Правда, тут же пояснил изреченное, указав, что кто хорошо всем премудростям обучится, тот не токмо в битве уцелеет, ибо даже самая первая, коли хорошо выучился, в какой-то мере привычной покажется. К тому же у отличившегося и радужная возможность открывается в дружину к рязанскому князю Константину попасть. Лучших из лучших он в нее набирает, но зато почет им отовсюду и уважение от народа, ибо они землю русскую от врага берегут, грудью на ее защиту вставая.
Однако все мечты, которые разом вспыхнули в голове у Любима, тут же бесследно испарились, когда Пелей потребовал встать всем тем, кто был наказан Позвиздом. Встало почти три десятка. Как-то так получилось, что их, любимовский, пострадал больше всех. Пелей только качнул головой удивленно и пояснил, что те десятники, у коих половина воев или больше наказаны, тоже вместе с ними казнь[57] отбывать должны. Пришлось Прокуде и еще двоим, назначенными старшими, рядышком становиться. Затем полусотник еще более скучным голосом добавил, что коли более половины полусотни наказаны, значит, и он, Пелей, должен с ними вместях быть.

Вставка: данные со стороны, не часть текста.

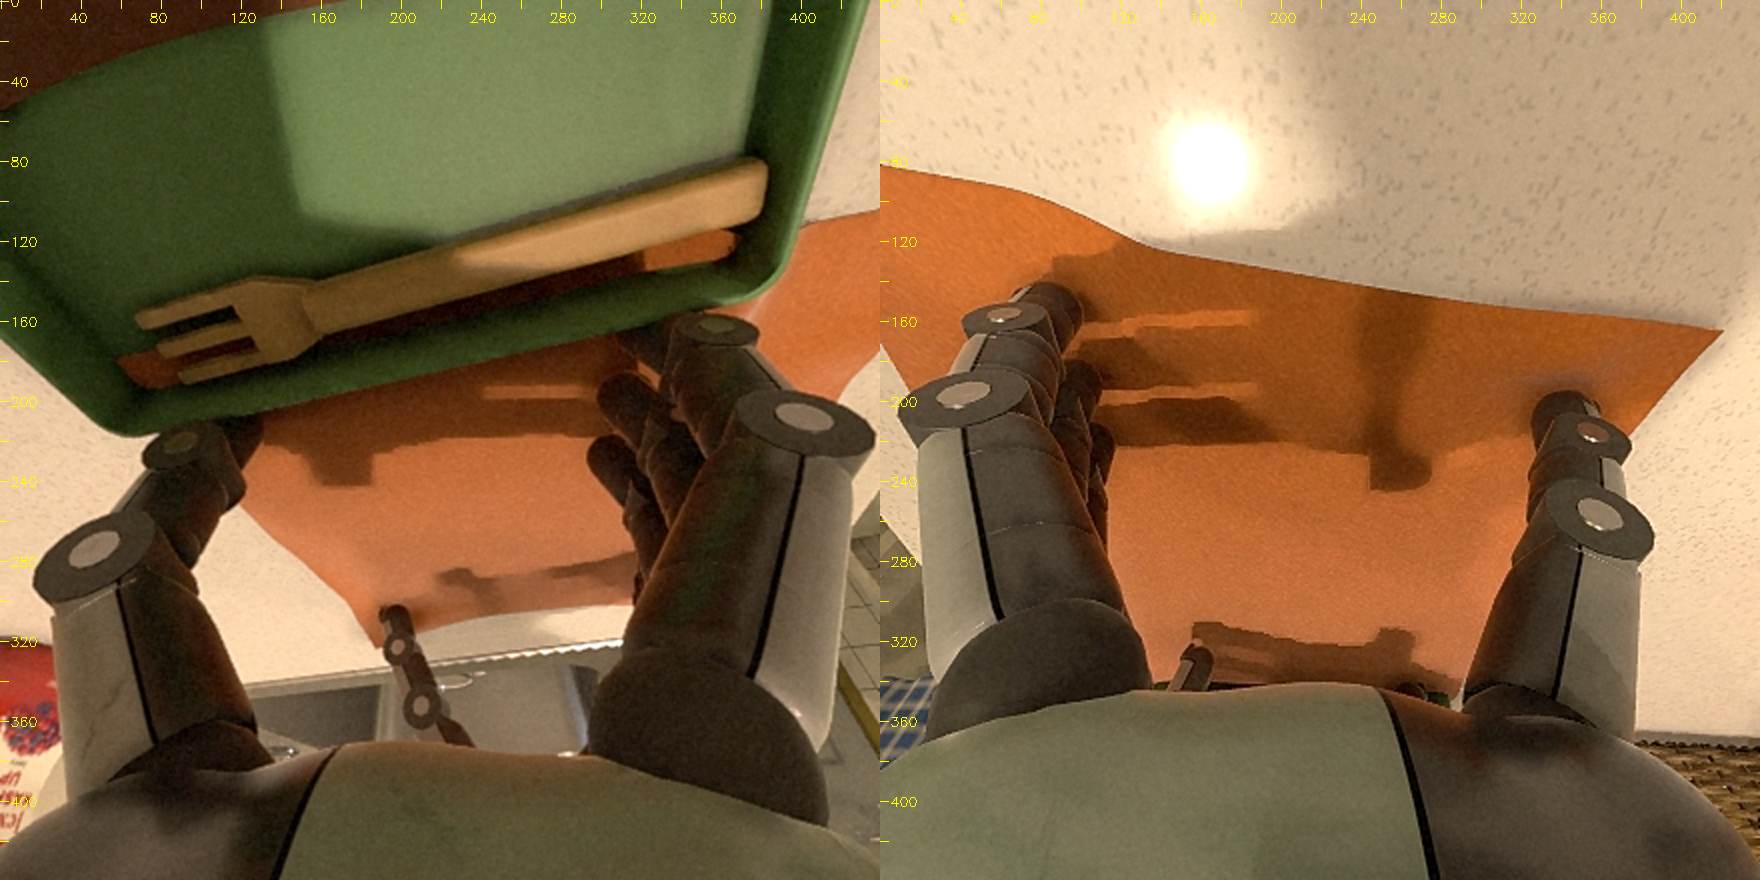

На вспыхнувшие было веселые смешки он тем же скучным голосом ответствовал, что когда полусотник всю ночь не спит из-за нерадивых подчиненных, то наутро весьма зол бывает и на будущее советует всем завтрашний день особо запомнить.

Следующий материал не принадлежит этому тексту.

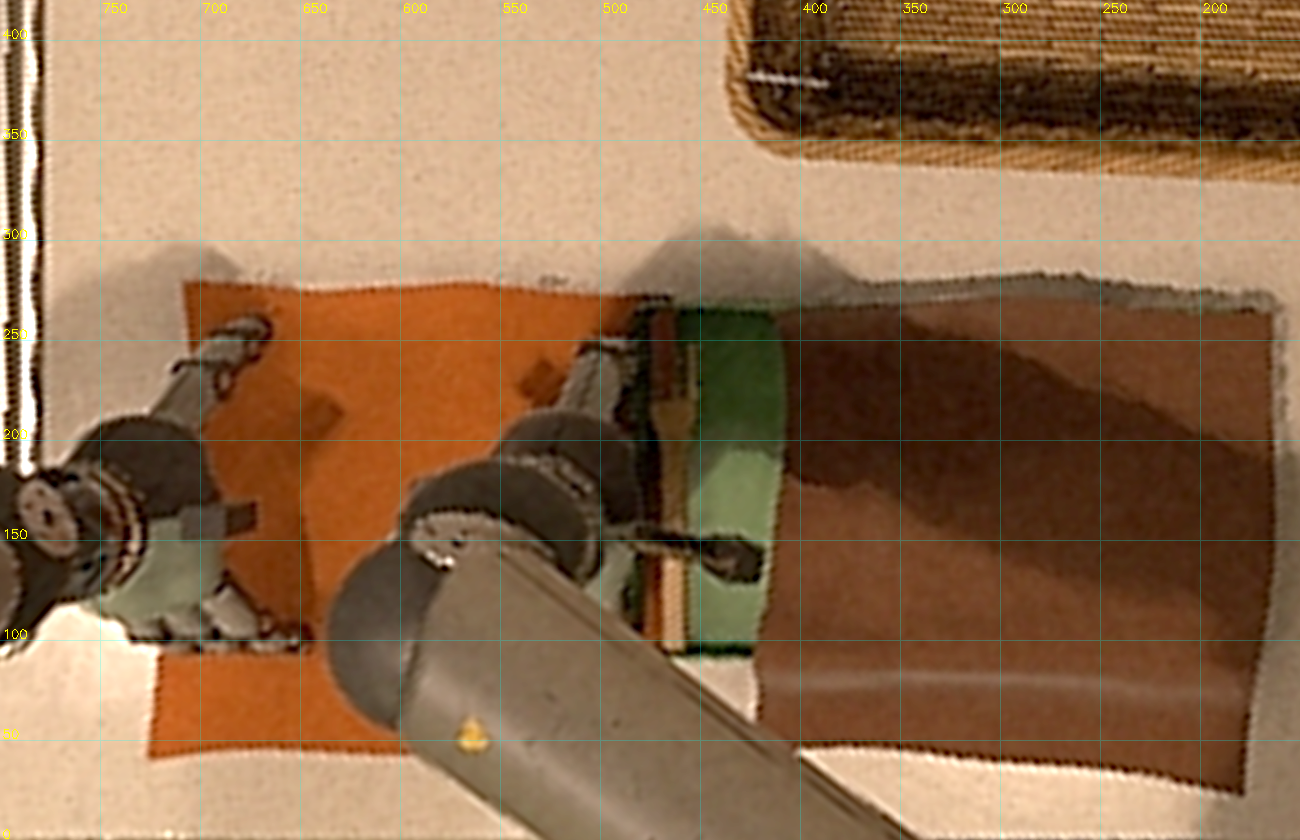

После того как почти вся ночь у штрафников ушла на то, чтобы нарубить кашеварам дров, спать им и впрямь почти не пришлось, так что завтрашний день показался всем нескончаемо длинным и очень тяжелым. Можно многое вытерпеть, особенно деревенским крепким парням, но к вечеру каждый из тех, кто ночью работал, еле передвигал ноги. А впереди для кое-кого угрожающе маячила вторая подряд бессонная ночь, потому что за те или иные упущения, точно такая же, как у Позвизда, палка Пелея не раз указывала то на одного, то на другого березовского мужика. Остановилась она разок и на Любиме, который тут же с ужасом представил, что с ним будет наутро.
Когда Пелей после ужина отозвал всех наказанных в сторону, Любим уже потихоньку настроился на тяжелый труд дровосека, но тут с радостью услышал слова полусотника о том, что он по доброте душевной всех их не то чтобы прощает, но переносит начало нынешней ночной работы на следующий вечер. Спали березовские парни на жестких досках, покрытых толстым куском войлока, как на мягкой пуховой перине — сладко и крепко.
А наутро сызнова разбудила их команда «Подъем» и тяжелые, загруженные до отказа дни потянулись вереницей. Следуя один за другим, они незаметно сливались в седмицу, затем в другую, а там уже глядь — и месяц позади оказался.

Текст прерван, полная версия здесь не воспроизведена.